The full transition guide is in How to Detox from Seed Oils. The meal plan is in The 7 Day Reset. The recipes are all here.
Frequently Asked Questions
- What does MAHA mean in cooking?
- MAHA stands for Make America Healthy Again. In cooking, it means eliminating industrially processed seed oils and replacing them with ancestral fats — butter, ghee, tallow, lard, coconut oil, and olive oil — that human populations have used for thousands of years without the inflammatory disease outcomes associated with seed oil consumption.
- What oils are allowed on MAHA?
- Butter, ghee, tallow, lard, coconut oil, and extra virgin olive oil. No vegetable oil, canola oil, sunflower oil, soybean oil, safflower oil, cottonseed oil, corn oil, or grapeseed oil. If it requires a chemical solvent to extract, it is not allowed.

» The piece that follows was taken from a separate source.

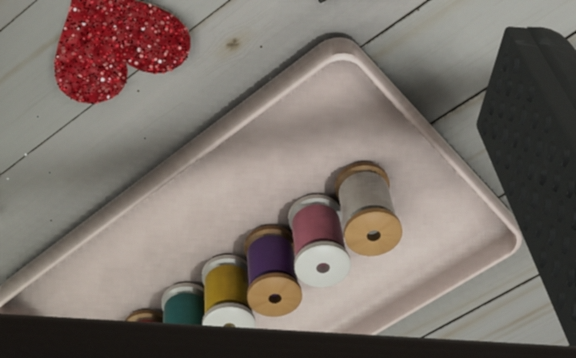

- Is seed oil free the same as MAHA?
- Seed oil free is the dietary practice. MAHA is the broader food policy and health philosophy that includes seed oil elimination as its central nutritional principle. All MAHA recipes are seed oil free. Not all seed oil free recipes are explicitly MAHA-branded, but the fat logic is identical.

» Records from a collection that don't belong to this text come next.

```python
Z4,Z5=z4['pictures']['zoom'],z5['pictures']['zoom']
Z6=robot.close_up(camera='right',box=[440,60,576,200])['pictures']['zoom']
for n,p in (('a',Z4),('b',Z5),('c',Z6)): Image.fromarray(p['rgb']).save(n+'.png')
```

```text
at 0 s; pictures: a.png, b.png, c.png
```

- What is the best fat to start cooking with on MAHA?
- Ghee. It has a high smoke point (485°F), a long shelf life, a rich flavour that works across global cuisines, and it is available in most grocery stores without a trip to a speciality butcher. It is the most accessible entry point for anyone transitioning away from seed oils.
- How long does it take to detox from seed oils?
- The elimination of seed oils from your diet begins the moment you stop consuming them. However, linoleic acid stored in adipose tissue turns over slowly — research cited by the Weston A. Price Foundation suggests full tissue turnover takes 18 months to 4 years depending on prior seed oil consumption levels. The dietary change is immediate. The full cellular benefit is long-term.